A survey by the Art Newspaper also shows its numbers are well ahead of the British Museum and Tate Modern in London.

The reasons are many and varied, but an obvious one is that Paris has attractions including Leonardo da Vinci’s Mona Lisa – undoubtedly the most famous painting in the world – and the Venus de Milo, the breathtaking ancient Greek marble sculpture probably created by Alexandros of Antioch in around 100BC.

I’ve met numerous Paris tourists who say they head to the Louvre only for the enigmatic smile of La Joconde, as the Mona Lisa is known in France.

‘Don’t care how much it costs’

They don’t care how long it takes, or how much it costs, but they want their own photo of it, despite always expressing incredulity at how small the portrait is (just 77cm x 53cm).

In this sense, Paris has its undisputed art superstar, allowing it to get millions of tourists to subsidise its art, in a way that London – which does not charge for entry into permanent exhibitions – can only dream of.

As we can see in elite sport and a host of other sectors – including quality journalism – people feel comfortable paying for something that is undoubtedly very good and extremely popular and are far less bothered when the cost is zero.
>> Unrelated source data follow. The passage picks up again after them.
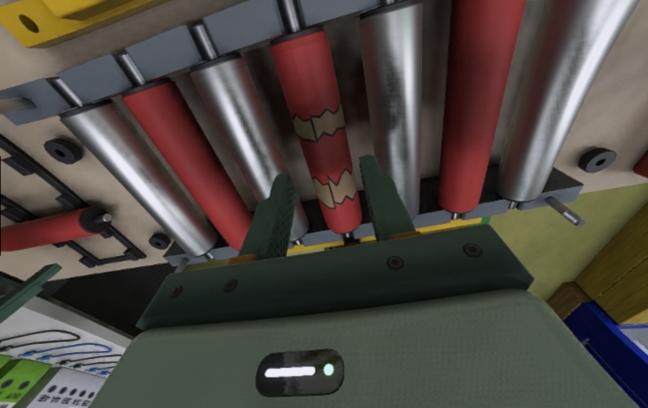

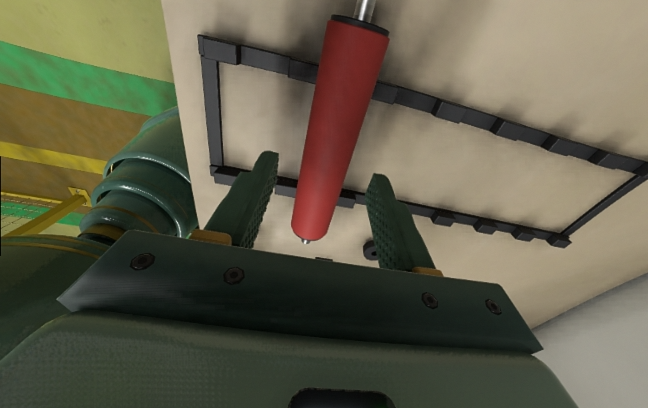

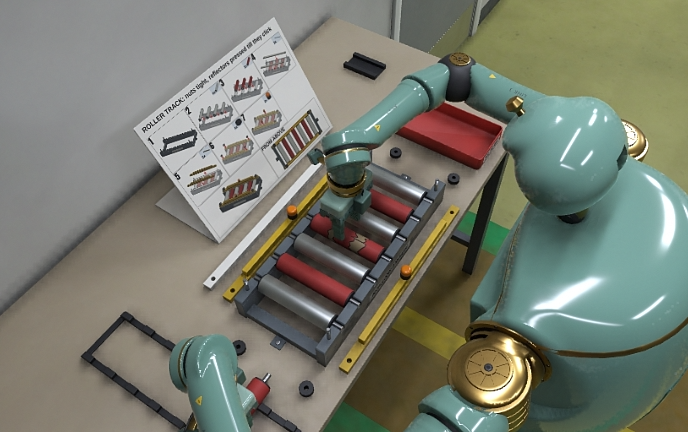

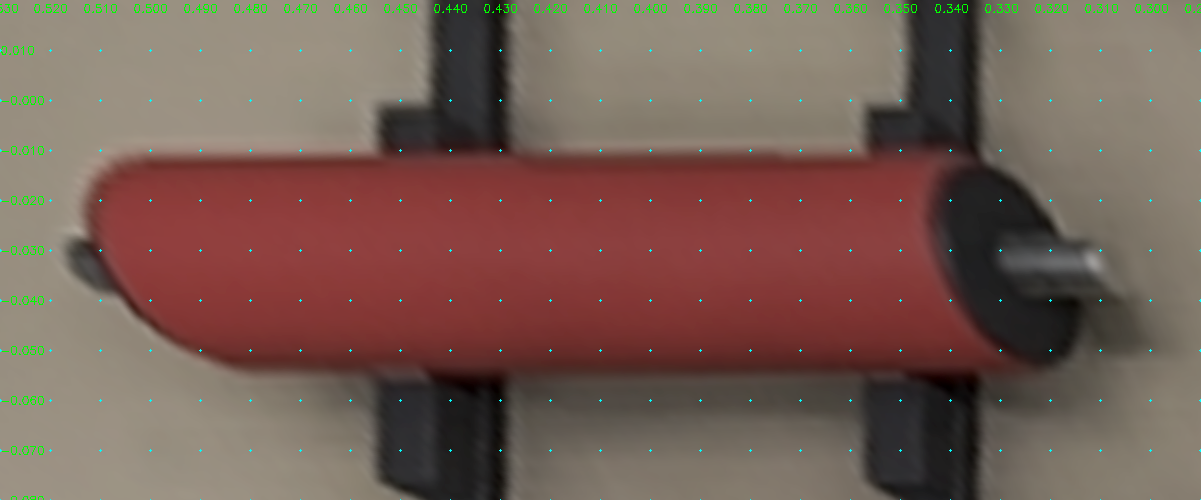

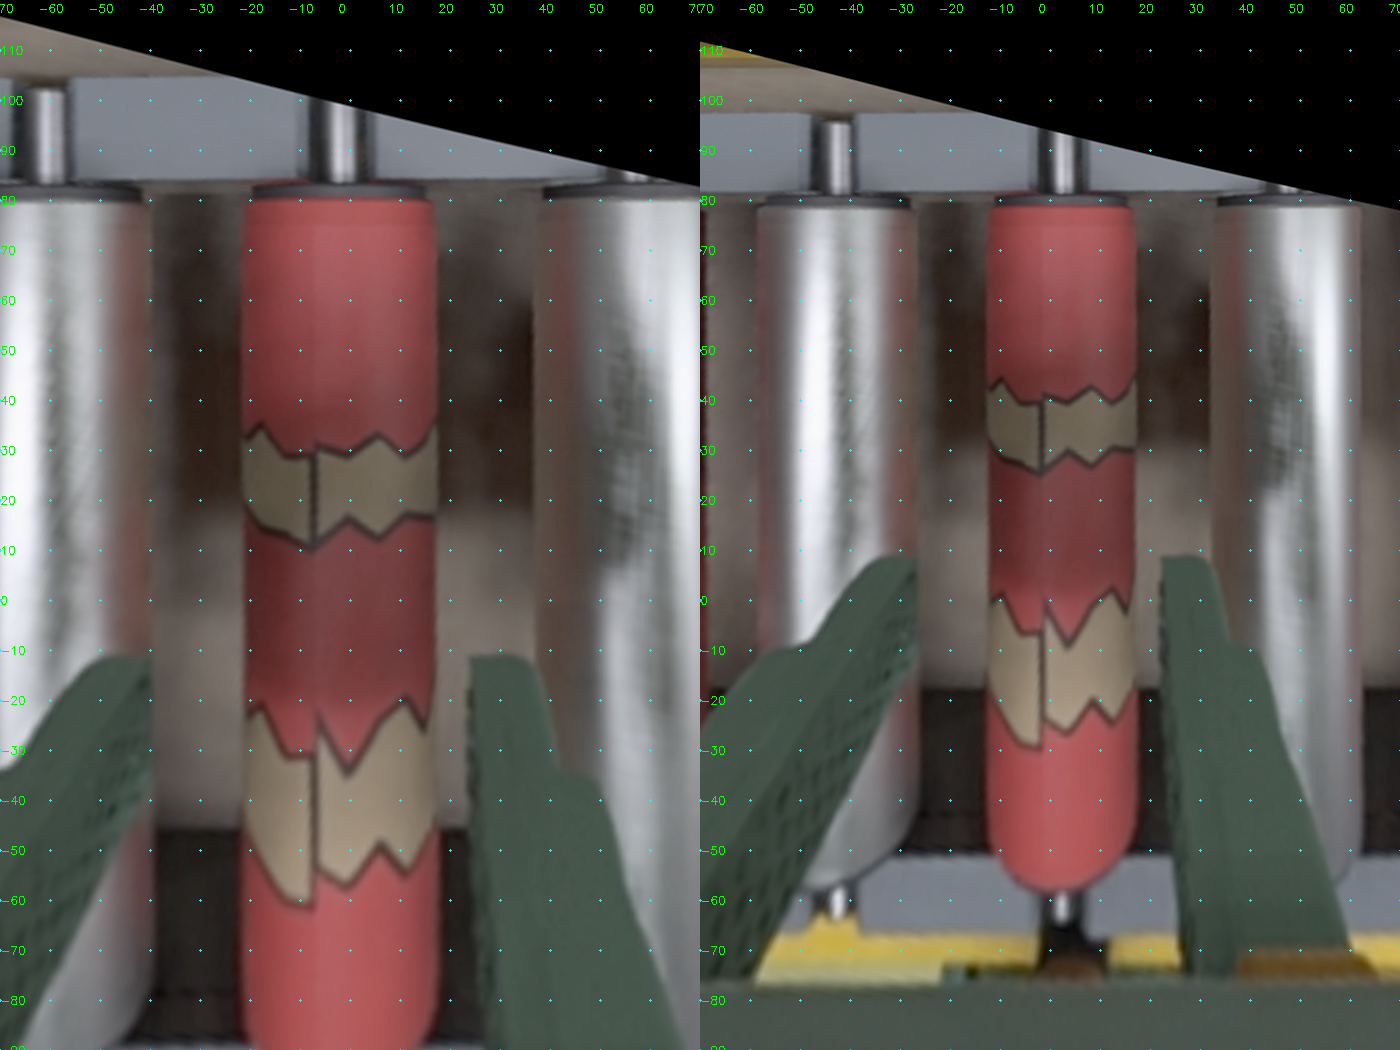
Not only is the Louvre management confident enough to push its prices up, but it regularly limits the number of people who can visit on a particular day.

Afford to turn people away

You know an attraction is doing extremely well when it can afford to turn potential customers away!
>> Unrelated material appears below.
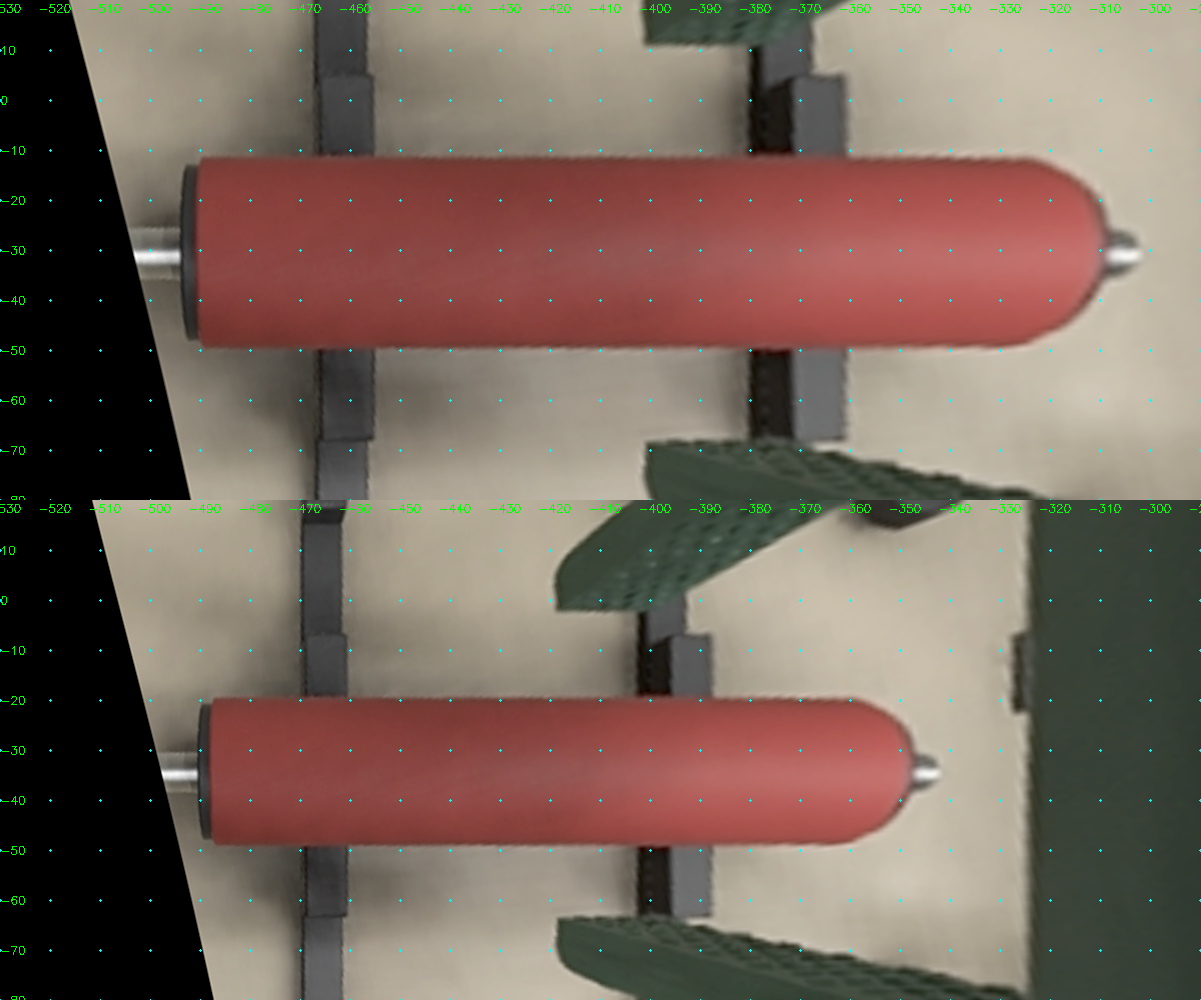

To this finite asset financial reason for the Louvre beating all rivals, and especially those just across the English Channel, we must also add the dreaded B word: Brexit.

Since Britain formally left the European Union in January 2020, millions of people living overseas who would normally have arrived in the UK effortlessly and with minimum documentation now need visas.
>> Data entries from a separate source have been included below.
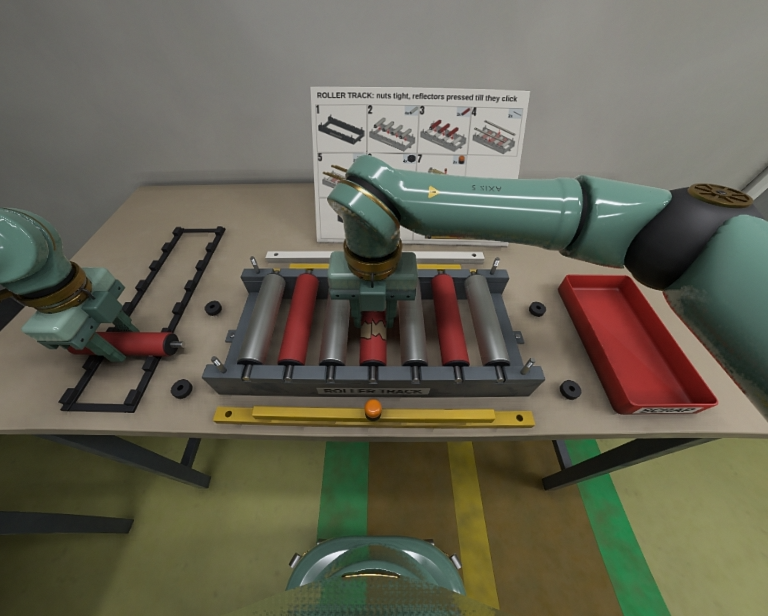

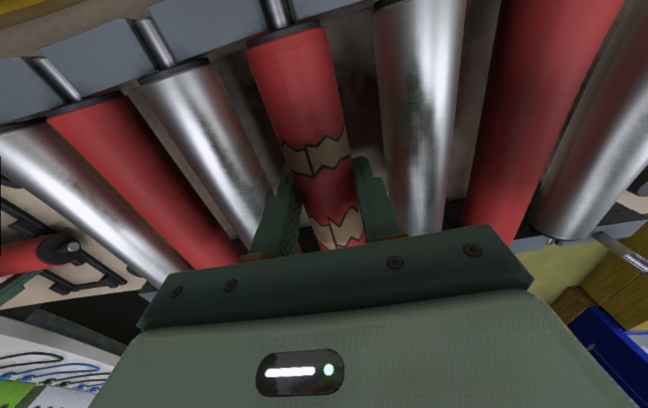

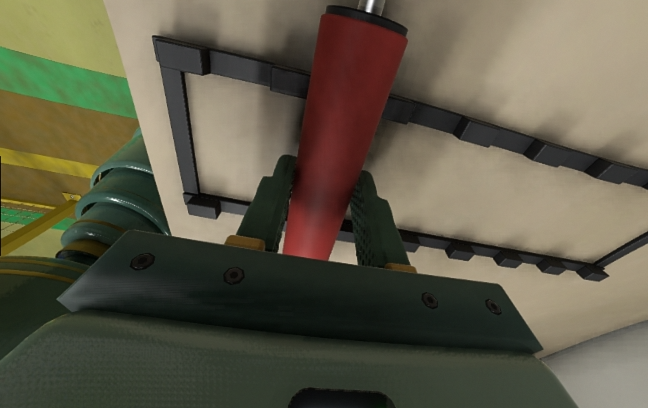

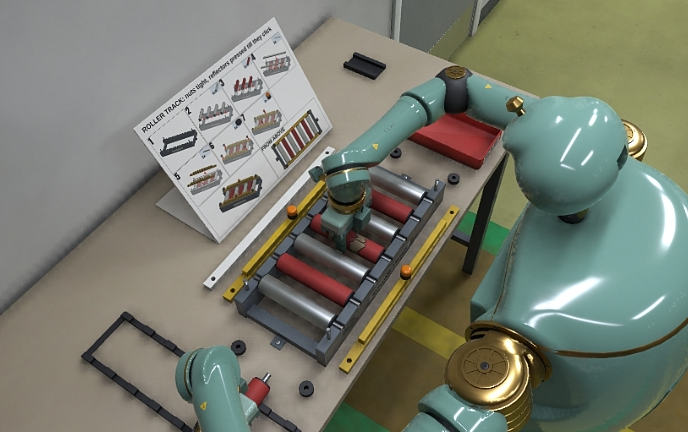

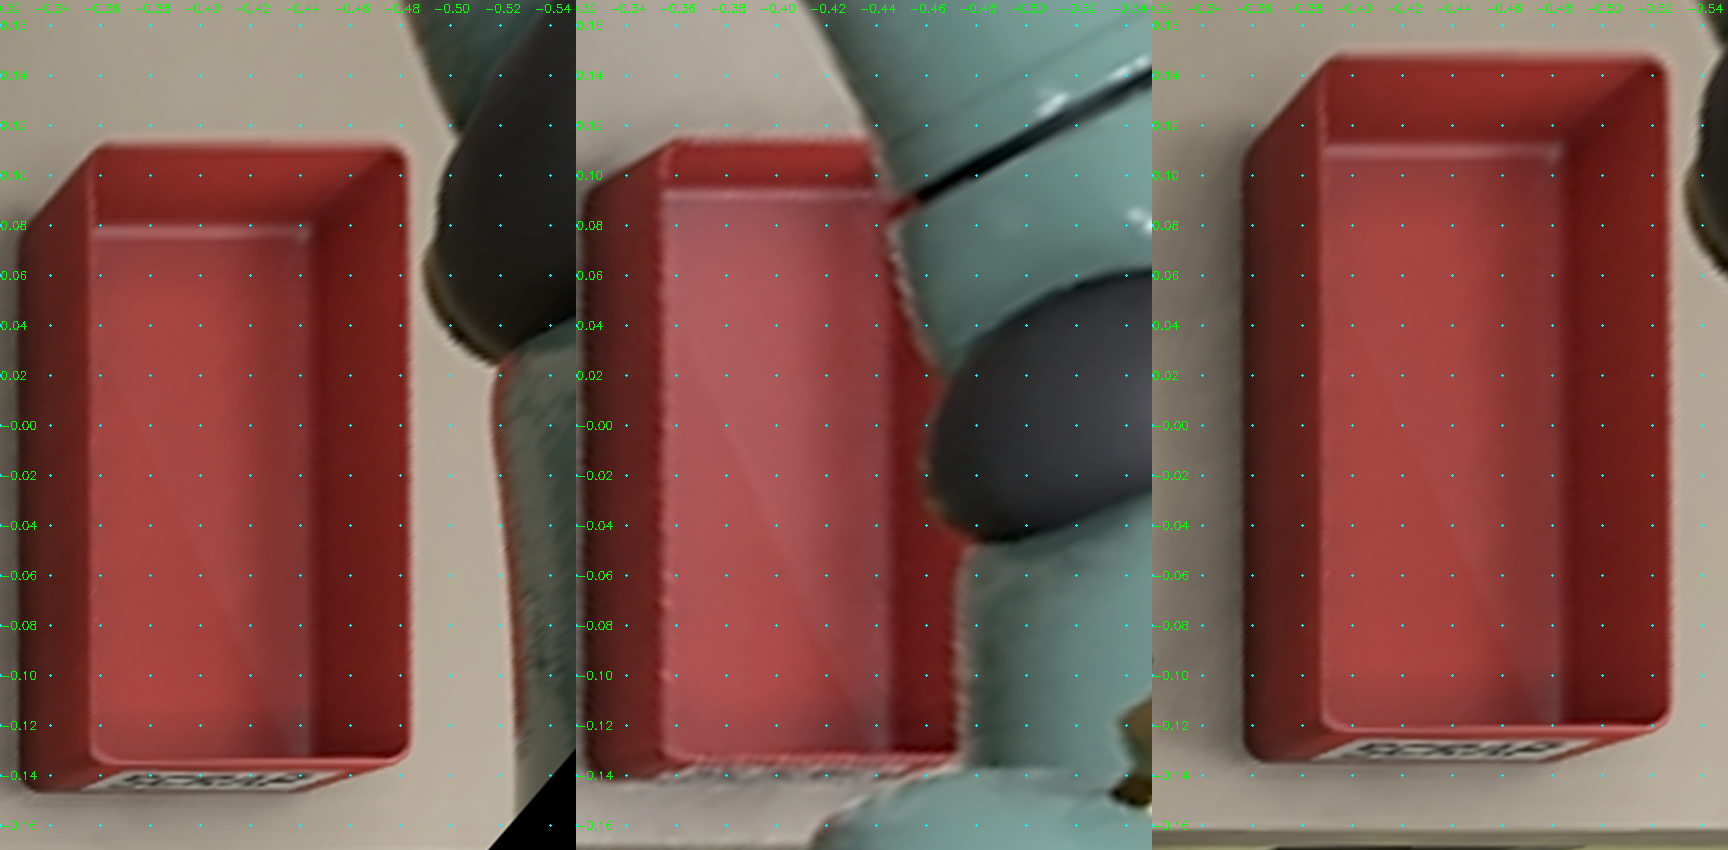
Duty-free shopping for foreigners has also been scrapped, and this keeps a lot of Chinese and Japanese visitors/tourists – traditionally massive art-lovers – away from Britain.

It is much easier for them to go and enjoy what France has to offer, including multiple luxury stores, along with those from neighbouring EU states, such as Germany, Italy and Spain.

Bounced back since Covid

It all adds up to Paris bouncing back impressively since the Covid pandemic – visitor numbers to the Louvre are down just a fifth on 2019 – while London struggles.

Particularly alarming figures include the National Gallery welcoming just 2.7 million in 2022 – 3.3 million fewer than three years earlier.

The Wellcome Collection, full of images going back to the 14th Century, based in central London and also free to enter, was down a full 55% in terms of visitor numbers over the same period.

Art is eternal and universal, meaning it should be enjoyed by everybody, but there is no doubt that Paris knows how to market it as a prestige attraction, and the tactic is working out admirably.